They found him just moments later, staggering along as if drunk, dragging his leg behind him and using the walls for support. It was the child’s father. O’Connor.

  The tall guy took out his pistol and aimed it down the corridor. O’Connor just stood there, swaying on his feet as though he was either resigned to a bullet in the head or he was just too crazed to understand what was happening.

  Irina pushed the pistol aside. ‘Let me.’ Drawing the knife from her sheath, she began walking towards O’Connor.

  The migraine in her temples was thumping violently, but she blinked the pain away. She had a job to finish. Pelham had told her that when this was all over, the child and his father had to be eliminated. And Irina Dragojević always honoured her contracts.

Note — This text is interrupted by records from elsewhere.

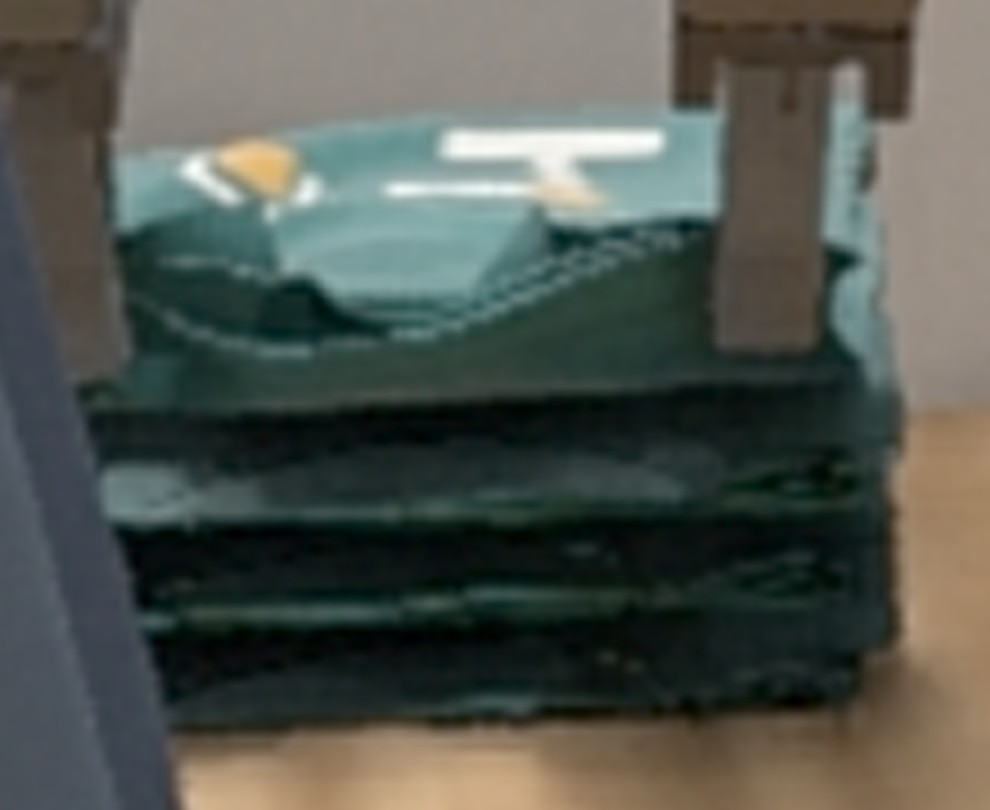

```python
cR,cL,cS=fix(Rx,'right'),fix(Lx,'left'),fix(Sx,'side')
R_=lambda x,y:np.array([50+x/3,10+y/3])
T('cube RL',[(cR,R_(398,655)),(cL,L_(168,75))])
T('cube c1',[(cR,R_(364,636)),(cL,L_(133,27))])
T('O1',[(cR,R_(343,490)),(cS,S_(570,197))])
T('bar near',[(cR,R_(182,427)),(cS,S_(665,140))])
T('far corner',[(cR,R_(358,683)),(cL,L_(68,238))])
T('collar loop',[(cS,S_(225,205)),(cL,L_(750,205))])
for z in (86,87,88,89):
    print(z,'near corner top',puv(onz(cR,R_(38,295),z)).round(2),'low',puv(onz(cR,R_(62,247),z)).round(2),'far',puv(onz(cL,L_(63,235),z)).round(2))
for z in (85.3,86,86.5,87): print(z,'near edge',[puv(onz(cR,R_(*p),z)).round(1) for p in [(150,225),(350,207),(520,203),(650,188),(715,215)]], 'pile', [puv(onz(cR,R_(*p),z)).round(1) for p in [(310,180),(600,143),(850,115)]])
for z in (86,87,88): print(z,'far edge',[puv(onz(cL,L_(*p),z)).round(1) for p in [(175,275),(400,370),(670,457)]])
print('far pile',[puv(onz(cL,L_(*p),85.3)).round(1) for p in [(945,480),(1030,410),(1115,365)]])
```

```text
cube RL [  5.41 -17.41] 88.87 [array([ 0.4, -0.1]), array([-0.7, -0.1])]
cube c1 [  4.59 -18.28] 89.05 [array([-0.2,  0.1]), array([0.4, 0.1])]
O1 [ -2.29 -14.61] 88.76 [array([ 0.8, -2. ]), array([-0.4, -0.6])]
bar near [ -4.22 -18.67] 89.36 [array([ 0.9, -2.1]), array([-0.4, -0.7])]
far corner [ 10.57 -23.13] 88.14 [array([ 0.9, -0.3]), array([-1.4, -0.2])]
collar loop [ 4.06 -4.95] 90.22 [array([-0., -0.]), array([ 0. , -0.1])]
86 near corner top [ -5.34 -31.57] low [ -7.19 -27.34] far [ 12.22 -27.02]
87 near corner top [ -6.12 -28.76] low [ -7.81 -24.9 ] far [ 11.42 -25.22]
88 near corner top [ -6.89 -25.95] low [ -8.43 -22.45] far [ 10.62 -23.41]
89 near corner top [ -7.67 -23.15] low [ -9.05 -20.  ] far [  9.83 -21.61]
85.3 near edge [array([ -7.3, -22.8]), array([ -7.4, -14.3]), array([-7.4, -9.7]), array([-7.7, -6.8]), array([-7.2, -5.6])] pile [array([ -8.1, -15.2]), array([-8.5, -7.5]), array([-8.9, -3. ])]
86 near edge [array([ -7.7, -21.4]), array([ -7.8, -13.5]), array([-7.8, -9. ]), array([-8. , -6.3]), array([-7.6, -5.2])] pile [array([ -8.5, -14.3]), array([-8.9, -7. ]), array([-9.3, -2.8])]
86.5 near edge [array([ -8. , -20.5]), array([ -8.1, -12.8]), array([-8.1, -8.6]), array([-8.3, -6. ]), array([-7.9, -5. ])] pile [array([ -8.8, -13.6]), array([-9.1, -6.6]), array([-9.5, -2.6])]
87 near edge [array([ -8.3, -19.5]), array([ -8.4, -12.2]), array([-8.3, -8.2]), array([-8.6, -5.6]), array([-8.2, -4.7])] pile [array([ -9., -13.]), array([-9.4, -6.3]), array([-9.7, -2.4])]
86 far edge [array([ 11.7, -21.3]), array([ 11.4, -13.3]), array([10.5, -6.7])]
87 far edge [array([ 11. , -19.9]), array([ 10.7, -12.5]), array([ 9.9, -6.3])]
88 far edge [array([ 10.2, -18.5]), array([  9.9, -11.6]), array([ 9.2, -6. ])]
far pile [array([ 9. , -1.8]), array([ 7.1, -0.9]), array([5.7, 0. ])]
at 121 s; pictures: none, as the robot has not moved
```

  Her lips twisted into a thin smile as she approached him. He lowered his gaze down to the knife in her hand. She made no attempt to hide it. Better like this, when they knew it was coming.

  ‘I know you,’ he said. His voice was cracked with emotion and fatigue, barely audible over the growing sound that was shaking the ground under their feet.

  She raised the knife. The flickering lamplight shimmered down the blade. She took another step closer to him.

  ‘You’re the bitch who hurt my child,’ he said more loudly.

  ‘That’s right. And now this is for you,’ she told him.

  ‘And this is for you.’ His bloody hand went to his pocket, and before she could react he’d drawn a gun. He pointed it at her and his face contorted as he squeezed the trigger.

  Nothing happened. He tried again. Nothing.

  Despite the pain exploding viciously through her skull, Irina began to laugh. Behind her, the tall man raised his gun and fired a single shot that blew O’Connor off his feet.

  Adam felt the bullet tear through his shoulder and spin his body round. He hit the floor on his belly, gasping. The woman was howling with laughter as he scrabbled for his fallen pistol. His fingers closed numbly over its grip.

  His vision faltered. The lever. The lever by his thumb. He pressed it, and it clicked upwards. He could sense her walking up to him, standing over him. The knife was coming. He was going to feel the cold steel any second now, carving into his flesh.

  No. He mustn’t give up.

  For Rory.

  He rolled over on his back and with all the strength he could muster he punched the gun out with both hands. Felt the smooth face of the trigger under his finger and squeezed it once, twice, three times, as fast as he could. The searing blast of the gun exploded in his ears.

  The woman called Irina was standing right over him when he shot her. The first bullet took her under the chin and blew away half her face. The second blasted into her chest, and the third went through her hand.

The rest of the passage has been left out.